Trump’s campaign staff said it doesn’t believe that the union leadership necessarily speaks for the views of rank-and-file members.

“The reality is that there’s a disconnect between the political leadership of some of the labor unions and the working middle class employees that they purport to represent,” Trump senior campaign adviser Jason Miller told CNN.

And some polls show that about 40% of autoworkers supported Trump in the last election, said Art Wheaton, the director of labor studies at Cornell University’s ILR school in Buffalo.

Wednesday night Trump told his Michigan rally that EVs would destroy the US auto industry.

“You can be loyal to American labor or loyal to environmental lunatics. You can’t be loyal to both,” he said.

Wheaton and other labor professors say that Trump’s rhetoric taking a tough line on imports or his criticism of EVs, seen as a threat to union jobs by many autoworkers, has played well with union members, even if they say his record is basically anti-union.

“You hear [that support for Trump] on picket lines. There’s quite a few who like his message,” Wheaton said.

“He really did strong comments about outsourcing of jobs and moving factories overseas,” said Todd Vachon, a professor of labor studies at Rutgers University. “We hadn’t heard that from either party before that.

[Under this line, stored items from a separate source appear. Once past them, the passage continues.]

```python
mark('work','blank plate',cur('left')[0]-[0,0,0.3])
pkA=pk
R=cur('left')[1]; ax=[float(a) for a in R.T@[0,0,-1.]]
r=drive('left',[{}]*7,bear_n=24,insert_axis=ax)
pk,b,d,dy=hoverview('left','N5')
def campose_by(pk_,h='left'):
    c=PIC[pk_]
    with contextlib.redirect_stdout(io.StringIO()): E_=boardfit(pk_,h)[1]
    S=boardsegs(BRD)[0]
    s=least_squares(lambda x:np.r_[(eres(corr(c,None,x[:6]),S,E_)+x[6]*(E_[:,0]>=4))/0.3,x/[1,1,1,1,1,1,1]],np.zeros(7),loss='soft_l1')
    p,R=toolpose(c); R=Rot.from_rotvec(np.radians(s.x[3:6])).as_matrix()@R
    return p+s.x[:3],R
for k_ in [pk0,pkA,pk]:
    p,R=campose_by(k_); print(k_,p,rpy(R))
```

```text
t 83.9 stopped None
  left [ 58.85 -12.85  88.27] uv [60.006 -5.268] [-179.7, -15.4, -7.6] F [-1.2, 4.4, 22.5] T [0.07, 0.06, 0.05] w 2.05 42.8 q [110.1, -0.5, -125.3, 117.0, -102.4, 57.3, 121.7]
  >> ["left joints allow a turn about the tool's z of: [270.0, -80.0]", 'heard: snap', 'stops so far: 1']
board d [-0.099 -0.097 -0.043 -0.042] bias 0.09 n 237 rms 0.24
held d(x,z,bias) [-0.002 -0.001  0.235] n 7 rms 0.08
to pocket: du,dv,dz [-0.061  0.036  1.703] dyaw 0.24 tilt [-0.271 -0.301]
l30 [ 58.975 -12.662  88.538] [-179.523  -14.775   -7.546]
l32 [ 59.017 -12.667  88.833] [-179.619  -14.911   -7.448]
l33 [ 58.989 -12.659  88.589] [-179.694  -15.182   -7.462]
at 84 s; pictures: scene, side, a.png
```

And beyond issues of labor law and labor-management relations, many of the rank-and-file like Trump for other, non-labor issues.

“The people working on the floor – blue collar, average guys working hourly for the Big Three – supported Donald Trump because they have traditional values. They own guns. They don’t want their gun rights taken away or restricted. They’re predominantly anti-abortion,” said Brian Pannebecker, a staunch Trump supporter and president of Auto Workers for Trump.